The Theatreguide.London Review
Cottesloe Theatre Winter 2004-2005
Kwame Kwei-Armah's new play resembles his earlier Elmina's Kitchen in milieu and tone, though it represents a strong step forward in depth and psychological complexity for this important new writer.
In a predominantly Afro-Carribean neighbourhood in north London, the dreadlocked Kiyi runs a Black history bookshop.
Frequenting the store are a diverse collection of figures - old friend Norma, making a belated entry into local politics; young activist Kwesi, planning the revolution in a borrowed room upstairs; and Carl, the barely literate ex-junkie Kiyi has taken in.
Kiyi actually lends out more books than he sells, and reads more than he lends out, in his unending search to understand, and help others to understand the black experience.
But one day a new customer actually wanders in, the schoolteacher Alice who is, as she puts it in her politically correct terms, 'of divided cultural heritage' and looking to learn more about the black half of her identity.

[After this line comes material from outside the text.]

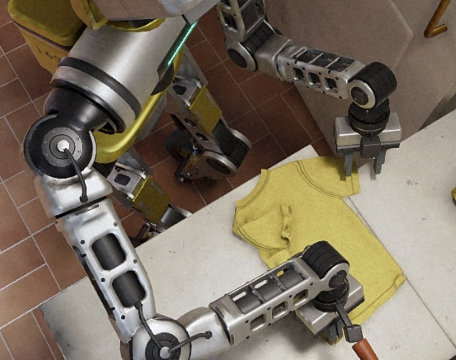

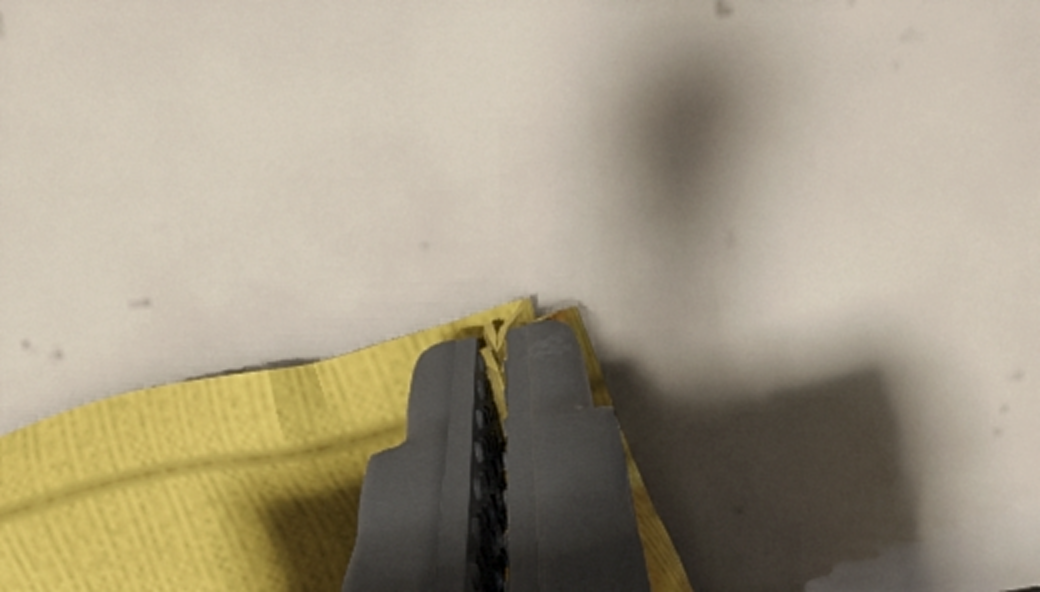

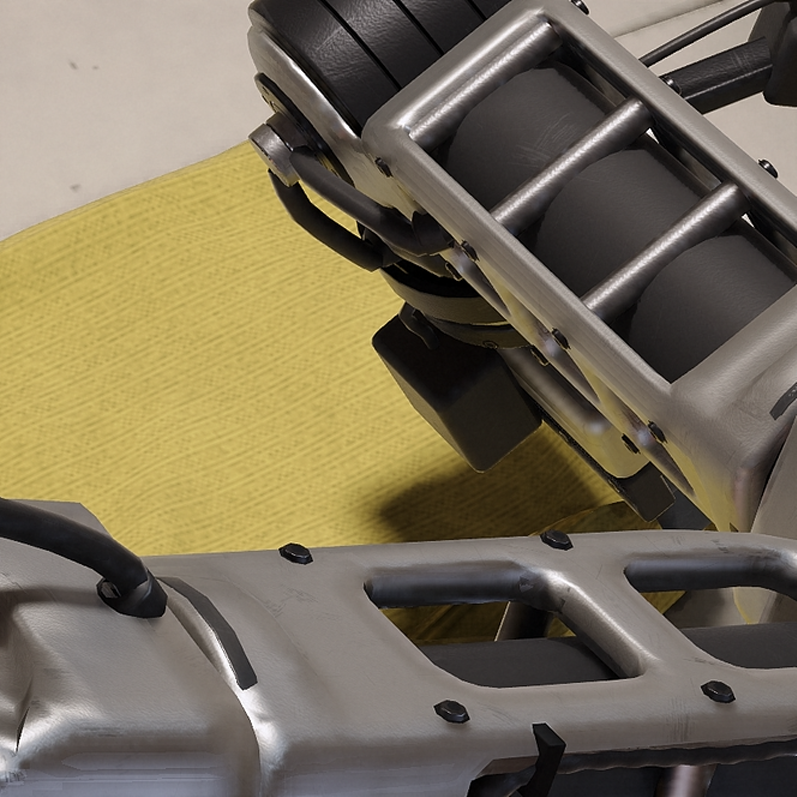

Inevitably, sexual tensions are generated but, much more interestingly the fresh and fast-thinking new mind - Alice can debate from fervent black power, feminist or sceptical positions, often in a single sentence - invigorates everyone and brings the sleepy place alive.
There are a couple of plot lines, one built on the fact that the bookshop is going to be evicted to make room, ironically, for a store selling hair-straightening products, and the other on some personal revelations.
Eventually some betrayals, past and present, are exposed, and - in the weakest moments of the play - things briefly get a bit soap opera-ish.
But the power of the play lies in areas other than the plot, in the natural opportunity it gives for different facets of what it means to be black to be both discussed and paraded before us, and both the immense value and the dangers of looking to the past for self-definition are dramatised.
Even more important, though, is the love the author has for his characters and their sometimes quixotic attempts at self-definition.
The play is infused with warmth, and unable to bring itself to reject even the betrayers it discovers. And in making us see and share this embrace, the play teaches us more about the black experience than all the books in Kiyi's shop ever could.
Director Angus Jackson understands that the play is about character and mood more than story, and creates a sense of warm reality.
Jeffery Kissoon invests Kiyi with a dignity and an air of carrying some unspoken burden that will be explained only at play's end, while Nina Sosanya makes Alice real and sympathetic when she could easily have been just a plot device.
Bunny Christie's bookstore set is enough to make any bibliophile tremble with the desire to get up there and browse.